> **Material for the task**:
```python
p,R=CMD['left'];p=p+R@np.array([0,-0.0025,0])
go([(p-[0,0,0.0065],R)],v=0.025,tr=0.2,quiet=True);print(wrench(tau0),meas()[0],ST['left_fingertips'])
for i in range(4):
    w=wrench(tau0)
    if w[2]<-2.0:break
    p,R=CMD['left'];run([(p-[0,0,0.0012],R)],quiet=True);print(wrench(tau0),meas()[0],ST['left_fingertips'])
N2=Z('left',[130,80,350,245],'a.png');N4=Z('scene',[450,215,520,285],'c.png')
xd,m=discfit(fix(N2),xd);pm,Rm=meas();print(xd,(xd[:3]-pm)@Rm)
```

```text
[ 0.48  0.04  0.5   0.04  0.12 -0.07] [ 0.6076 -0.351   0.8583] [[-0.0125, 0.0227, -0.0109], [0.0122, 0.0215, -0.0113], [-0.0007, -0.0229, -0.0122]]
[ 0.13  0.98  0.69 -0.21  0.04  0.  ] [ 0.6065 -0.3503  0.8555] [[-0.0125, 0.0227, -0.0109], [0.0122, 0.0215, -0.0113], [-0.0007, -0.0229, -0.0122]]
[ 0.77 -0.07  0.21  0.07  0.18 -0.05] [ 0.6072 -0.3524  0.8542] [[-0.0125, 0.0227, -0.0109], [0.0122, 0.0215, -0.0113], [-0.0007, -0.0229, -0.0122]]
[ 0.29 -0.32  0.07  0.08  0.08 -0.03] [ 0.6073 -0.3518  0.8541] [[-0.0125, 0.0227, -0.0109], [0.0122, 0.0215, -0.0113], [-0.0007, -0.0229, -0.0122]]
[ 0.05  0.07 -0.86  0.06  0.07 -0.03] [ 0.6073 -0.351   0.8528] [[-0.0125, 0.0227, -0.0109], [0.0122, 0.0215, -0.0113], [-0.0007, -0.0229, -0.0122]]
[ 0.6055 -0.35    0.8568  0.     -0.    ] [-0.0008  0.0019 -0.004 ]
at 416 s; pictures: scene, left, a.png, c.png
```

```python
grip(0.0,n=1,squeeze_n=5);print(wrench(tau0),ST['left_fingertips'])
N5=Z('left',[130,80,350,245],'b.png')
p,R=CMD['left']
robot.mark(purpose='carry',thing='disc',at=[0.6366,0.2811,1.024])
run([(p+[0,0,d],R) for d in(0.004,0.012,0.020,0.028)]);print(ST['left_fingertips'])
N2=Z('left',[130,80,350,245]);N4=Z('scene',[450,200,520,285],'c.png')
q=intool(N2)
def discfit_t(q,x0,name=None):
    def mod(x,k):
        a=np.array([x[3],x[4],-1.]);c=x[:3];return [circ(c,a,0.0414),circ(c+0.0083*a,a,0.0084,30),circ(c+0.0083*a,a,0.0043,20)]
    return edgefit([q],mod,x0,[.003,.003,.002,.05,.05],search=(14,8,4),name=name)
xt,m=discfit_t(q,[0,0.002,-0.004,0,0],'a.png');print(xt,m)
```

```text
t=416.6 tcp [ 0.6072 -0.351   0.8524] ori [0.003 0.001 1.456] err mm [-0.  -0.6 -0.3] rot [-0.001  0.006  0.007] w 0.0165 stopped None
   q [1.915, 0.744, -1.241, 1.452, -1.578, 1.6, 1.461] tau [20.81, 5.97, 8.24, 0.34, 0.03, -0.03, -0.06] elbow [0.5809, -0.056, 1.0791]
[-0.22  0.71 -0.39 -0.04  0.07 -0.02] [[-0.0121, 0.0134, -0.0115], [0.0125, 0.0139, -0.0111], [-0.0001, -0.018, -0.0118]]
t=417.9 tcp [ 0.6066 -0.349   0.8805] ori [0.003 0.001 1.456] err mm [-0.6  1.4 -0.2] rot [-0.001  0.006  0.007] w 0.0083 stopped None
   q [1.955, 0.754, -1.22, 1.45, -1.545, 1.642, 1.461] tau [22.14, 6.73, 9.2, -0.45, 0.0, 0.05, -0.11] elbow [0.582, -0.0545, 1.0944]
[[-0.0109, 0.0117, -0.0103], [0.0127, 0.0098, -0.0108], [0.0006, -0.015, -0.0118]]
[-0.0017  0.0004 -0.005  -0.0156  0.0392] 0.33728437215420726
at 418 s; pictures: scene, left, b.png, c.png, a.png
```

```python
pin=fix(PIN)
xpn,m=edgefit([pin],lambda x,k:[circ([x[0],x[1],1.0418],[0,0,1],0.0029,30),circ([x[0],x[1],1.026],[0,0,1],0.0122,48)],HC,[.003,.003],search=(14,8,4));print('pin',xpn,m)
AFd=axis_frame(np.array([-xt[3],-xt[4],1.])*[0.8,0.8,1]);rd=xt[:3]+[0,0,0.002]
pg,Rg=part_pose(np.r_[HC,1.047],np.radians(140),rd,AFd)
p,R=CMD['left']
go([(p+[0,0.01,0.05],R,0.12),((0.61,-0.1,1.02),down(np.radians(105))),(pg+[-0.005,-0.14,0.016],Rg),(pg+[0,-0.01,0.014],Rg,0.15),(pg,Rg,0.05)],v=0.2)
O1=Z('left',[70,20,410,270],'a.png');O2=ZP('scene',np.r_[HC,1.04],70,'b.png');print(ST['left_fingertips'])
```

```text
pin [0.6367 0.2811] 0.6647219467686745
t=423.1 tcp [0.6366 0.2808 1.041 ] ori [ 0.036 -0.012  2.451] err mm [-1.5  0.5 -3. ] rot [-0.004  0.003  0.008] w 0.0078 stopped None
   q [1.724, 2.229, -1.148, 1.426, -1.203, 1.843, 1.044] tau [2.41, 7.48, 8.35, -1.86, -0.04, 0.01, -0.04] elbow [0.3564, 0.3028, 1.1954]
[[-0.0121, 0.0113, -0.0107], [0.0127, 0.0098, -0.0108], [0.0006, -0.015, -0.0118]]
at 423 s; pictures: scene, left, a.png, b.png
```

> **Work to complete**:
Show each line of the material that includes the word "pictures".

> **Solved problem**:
at 416 s; pictures: scene, left, a.png, c.png
at 418 s; pictures: scene, left, b.png, c.png, a.png
at 423 s; pictures: scene, left, a.png, b.png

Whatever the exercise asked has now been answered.